OFFER TO PURCHASE FOR CASH
                     ALL OUTSTANDING SHARES OF COMMON STOCK

                                       OF
                            BRISTOL HOTELS & RESORTS

                                       AT

                              $9.50 NET PER SHARE

                                       BY
                            BHR NORTH AMERICA, INC.

                    AN INDIRECT, WHOLLY OWNED SUBSIDIARY OF

                                    BASS PLC

                                                                   March 6, 2000

To Brokers, Dealers, Commercial
  Banks, Trust Companies and Other Nominees:

    We have been appointed by BHR North America, Inc., a Delaware corporation
(the "Purchaser") and an indirect, wholly owned subsidiary of Bass PLC
("Parent"), to act as Information Agent in connection with its offer to purchase
all outstanding shares of common stock, par value $0.01 per share (the
"Shares"), of Bristol Hotels & Resorts, a Delaware corporation (the "Company"),
at $9.50 per Share, net to the seller in cash, upon the terms and subject to the
conditions set forth in the Purchaser's Offer to Purchase dated March 6, 2000
and the related Letter of Transmittal (which together constitute the "Offer").

    For your information and for forwarding to your clients for whom you hold
Shares registered in your name or in the name of your nominee, we are enclosing
the following documents:

    1.  Offer to Purchase dated March 6, 2000;

    2.  Letter of Transmittal for your use and for the information of your
       clients, together with GUIDELINES FOR CERTIFICATION OF TAXPAYER
       IDENTIFICATION NUMBER ON SUBSTITUTE FORM W-9 providing information
       relating to backup federal income tax withholding;

    3.  Notice of Guaranteed Delivery to be used to accept the Offer if the
       Shares and all other required documents cannot be delivered to
       ChaseMellon Shareholder Services, L.L.C. (the "Depositary") by the
       Expiration Date (as defined in the Offer to Purchase);

    4.  A form of letter which may be sent to your clients for whose accounts
       you hold Shares registered in your name or in the name of your nominee,
       with space provided for obtaining such clients' instructions with regard
       to the Offer; and

    5.  Return envelope addressed to ChaseMellon Shareholder Services, L.L.C.,
       as the Depositary.

    WE URGE YOU TO CONTACT YOUR CLIENTS AS PROMPTLY AS POSSIBLE.
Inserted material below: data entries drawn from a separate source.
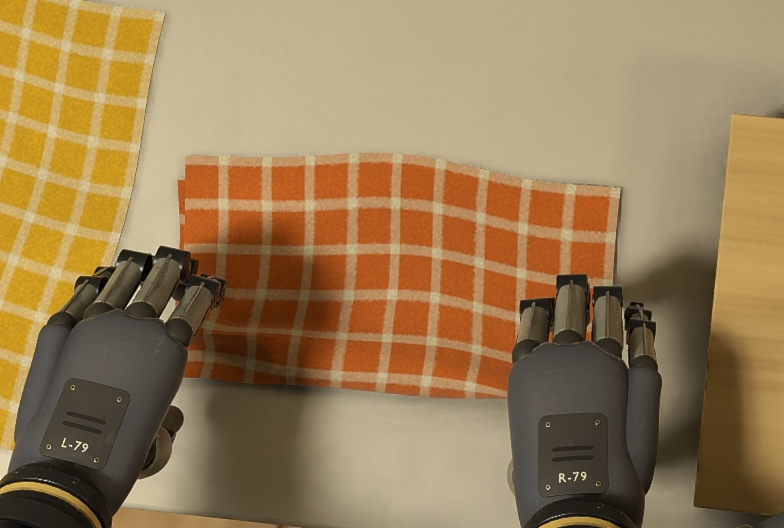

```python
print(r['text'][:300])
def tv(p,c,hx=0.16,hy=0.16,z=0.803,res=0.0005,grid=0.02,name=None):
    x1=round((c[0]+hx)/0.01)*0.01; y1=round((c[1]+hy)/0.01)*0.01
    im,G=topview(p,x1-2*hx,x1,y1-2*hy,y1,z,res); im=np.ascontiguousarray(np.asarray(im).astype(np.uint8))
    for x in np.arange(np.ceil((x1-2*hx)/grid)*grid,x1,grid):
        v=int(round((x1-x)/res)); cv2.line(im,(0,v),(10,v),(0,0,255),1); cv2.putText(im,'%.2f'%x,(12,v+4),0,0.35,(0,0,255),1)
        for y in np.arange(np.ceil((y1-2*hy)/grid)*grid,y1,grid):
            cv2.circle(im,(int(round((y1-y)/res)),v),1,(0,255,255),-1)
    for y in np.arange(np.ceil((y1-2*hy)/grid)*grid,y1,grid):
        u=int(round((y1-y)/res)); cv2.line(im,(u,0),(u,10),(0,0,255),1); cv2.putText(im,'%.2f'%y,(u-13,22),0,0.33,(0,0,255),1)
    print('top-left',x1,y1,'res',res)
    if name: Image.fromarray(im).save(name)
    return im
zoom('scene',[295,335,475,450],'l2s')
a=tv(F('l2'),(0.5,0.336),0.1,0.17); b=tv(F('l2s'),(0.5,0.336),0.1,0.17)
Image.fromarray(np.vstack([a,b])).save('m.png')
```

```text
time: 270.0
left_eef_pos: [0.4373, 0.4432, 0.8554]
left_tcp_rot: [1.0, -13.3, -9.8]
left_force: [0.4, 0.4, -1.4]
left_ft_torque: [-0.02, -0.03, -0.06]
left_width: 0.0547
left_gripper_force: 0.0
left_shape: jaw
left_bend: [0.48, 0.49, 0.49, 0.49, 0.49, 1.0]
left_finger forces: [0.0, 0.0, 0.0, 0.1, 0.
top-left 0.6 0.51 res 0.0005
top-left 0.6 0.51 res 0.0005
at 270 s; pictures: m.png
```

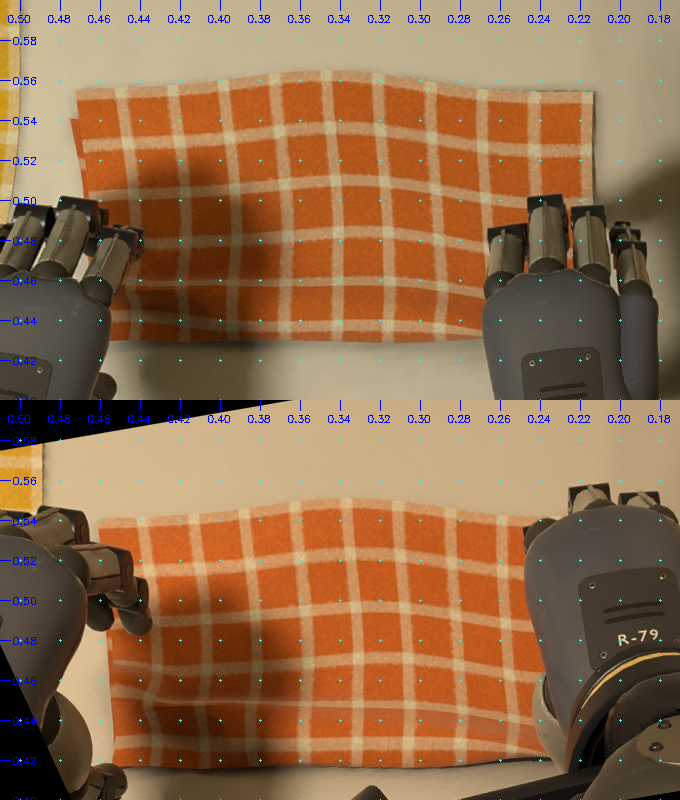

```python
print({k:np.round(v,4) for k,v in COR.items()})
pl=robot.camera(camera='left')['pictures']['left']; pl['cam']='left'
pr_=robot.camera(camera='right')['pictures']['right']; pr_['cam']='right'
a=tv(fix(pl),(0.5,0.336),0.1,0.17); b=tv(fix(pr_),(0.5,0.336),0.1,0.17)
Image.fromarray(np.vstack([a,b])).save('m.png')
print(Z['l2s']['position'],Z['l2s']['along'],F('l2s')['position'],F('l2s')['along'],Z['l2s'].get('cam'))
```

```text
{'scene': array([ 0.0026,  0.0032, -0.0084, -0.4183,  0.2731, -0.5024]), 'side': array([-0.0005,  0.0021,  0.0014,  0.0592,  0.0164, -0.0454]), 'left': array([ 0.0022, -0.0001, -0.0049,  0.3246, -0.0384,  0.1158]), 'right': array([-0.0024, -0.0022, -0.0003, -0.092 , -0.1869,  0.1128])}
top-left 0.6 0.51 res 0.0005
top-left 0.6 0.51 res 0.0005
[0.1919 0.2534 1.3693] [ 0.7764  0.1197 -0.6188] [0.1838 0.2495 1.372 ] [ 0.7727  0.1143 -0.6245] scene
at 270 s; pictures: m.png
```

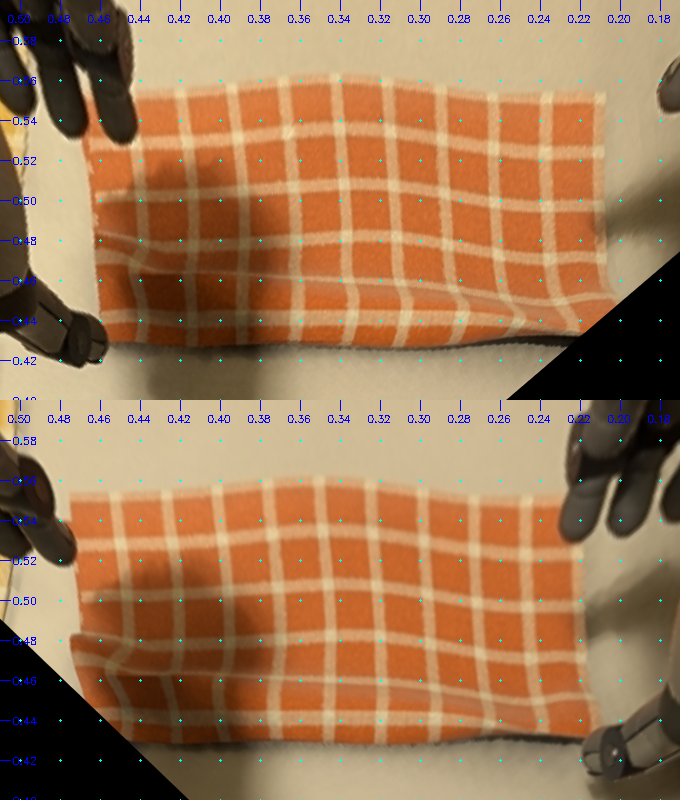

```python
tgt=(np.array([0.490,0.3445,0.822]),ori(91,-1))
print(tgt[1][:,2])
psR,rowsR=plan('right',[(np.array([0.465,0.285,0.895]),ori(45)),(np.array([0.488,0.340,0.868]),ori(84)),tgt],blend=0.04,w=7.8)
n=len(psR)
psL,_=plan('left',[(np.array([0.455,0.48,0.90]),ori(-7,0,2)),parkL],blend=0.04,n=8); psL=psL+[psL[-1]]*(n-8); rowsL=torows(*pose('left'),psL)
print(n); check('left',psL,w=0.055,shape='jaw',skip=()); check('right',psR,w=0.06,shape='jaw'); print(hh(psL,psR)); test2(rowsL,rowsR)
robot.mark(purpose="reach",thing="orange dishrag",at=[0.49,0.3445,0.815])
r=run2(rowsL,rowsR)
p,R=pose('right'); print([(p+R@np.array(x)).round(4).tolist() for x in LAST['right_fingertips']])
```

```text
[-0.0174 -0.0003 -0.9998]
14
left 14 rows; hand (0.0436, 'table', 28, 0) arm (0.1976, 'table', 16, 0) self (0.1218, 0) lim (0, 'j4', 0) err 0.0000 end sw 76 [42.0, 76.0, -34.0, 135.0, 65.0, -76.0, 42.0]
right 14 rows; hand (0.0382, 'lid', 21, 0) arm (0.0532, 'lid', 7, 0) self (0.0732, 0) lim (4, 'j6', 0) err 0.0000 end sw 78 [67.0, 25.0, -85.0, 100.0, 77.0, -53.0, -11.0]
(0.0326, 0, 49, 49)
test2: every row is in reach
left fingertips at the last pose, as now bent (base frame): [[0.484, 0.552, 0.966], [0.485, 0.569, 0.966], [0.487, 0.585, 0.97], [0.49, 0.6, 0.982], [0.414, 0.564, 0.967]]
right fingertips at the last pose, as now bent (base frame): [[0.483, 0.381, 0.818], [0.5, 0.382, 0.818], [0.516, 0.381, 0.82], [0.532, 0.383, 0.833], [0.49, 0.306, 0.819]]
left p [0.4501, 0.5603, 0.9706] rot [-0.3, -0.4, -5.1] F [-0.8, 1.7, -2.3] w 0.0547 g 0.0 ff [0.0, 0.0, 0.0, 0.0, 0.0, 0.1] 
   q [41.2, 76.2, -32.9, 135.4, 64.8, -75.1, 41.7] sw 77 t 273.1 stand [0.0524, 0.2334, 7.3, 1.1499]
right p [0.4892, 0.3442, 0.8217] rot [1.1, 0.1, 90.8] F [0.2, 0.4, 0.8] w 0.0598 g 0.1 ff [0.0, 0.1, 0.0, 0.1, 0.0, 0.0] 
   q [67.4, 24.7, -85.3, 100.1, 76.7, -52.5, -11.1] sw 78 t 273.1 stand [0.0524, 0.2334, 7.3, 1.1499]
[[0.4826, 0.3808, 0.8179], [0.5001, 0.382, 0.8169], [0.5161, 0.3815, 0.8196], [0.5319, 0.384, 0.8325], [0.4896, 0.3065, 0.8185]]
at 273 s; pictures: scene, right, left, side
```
    THE OFFER AND WITHDRAWAL RIGHTS EXPIRE AT 12:00 MIDNIGHT, NEW YORK CITY
TIME, ON FRIDAY, MARCH 31, 2000, UNLESS THE OFFER IS EXTENDED.

    The Purchaser will not pay any fees or commissions to any broker or dealer
or other person (other than the Information Agent or the Depositary as described
in the Offer to Purchase) for soliciting tenders of Shares pursuant to the
Offer. The Purchaser will, however, upon request, reimburse brokers, dealers,
commercial banks and trust companies for reasonable and necessary costs and
expenses incurred by them in forwarding materials to their customers. The
Purchaser will pay all stock transfer taxes applicable to its purchase of Shares
pursuant to the Offer, subject to Instruction 6 of the Letter of Transmittal.

    In order to accept the Offer, a duly executed and properly completed Letter
of Transmittal (or a facsimile thereof) and any required signature guarantees
or, in the case of a book-entry transfer of Shares, an Agent's Message (as
defined in the Offer to Purchase) in lieu of the Letter of Transmittal, and any
other required documents, should be sent to the Depositary by 12:00 midnight,
New York City time, on Friday, March 31, 2000.

    Any inquiries you may have with respect to the Offer should be addressed to,
and additional copies of the enclosed materials may be obtained from the
undersigned at the address and telephone number set forth on the back cover of
the Offer to Purchase.

                                          Very truly yours,

                                          MacKenzie Partners, Inc.

    NOTHING CONTAINED HEREIN OR IN THE ENCLOSED DOCUMENTS SHALL CONSTITUTE YOU
THE AGENT OF BHR NORTH AMERICA, INC., THE INFORMATION AGENT OR THE DEPOSITARY,
OR AUTHORIZE YOU OR ANY OTHER PERSON TO USE ANY DOCUMENT OR MAKE ANY STATEMENT
ON BEHALF OF ANY OF THEM IN CONNECTION WITH THE OFFER OTHER THAN THE DOCUMENTS
ENCLOSED HEREWITH AND THE STATEMENTS CONTAINED THEREIN.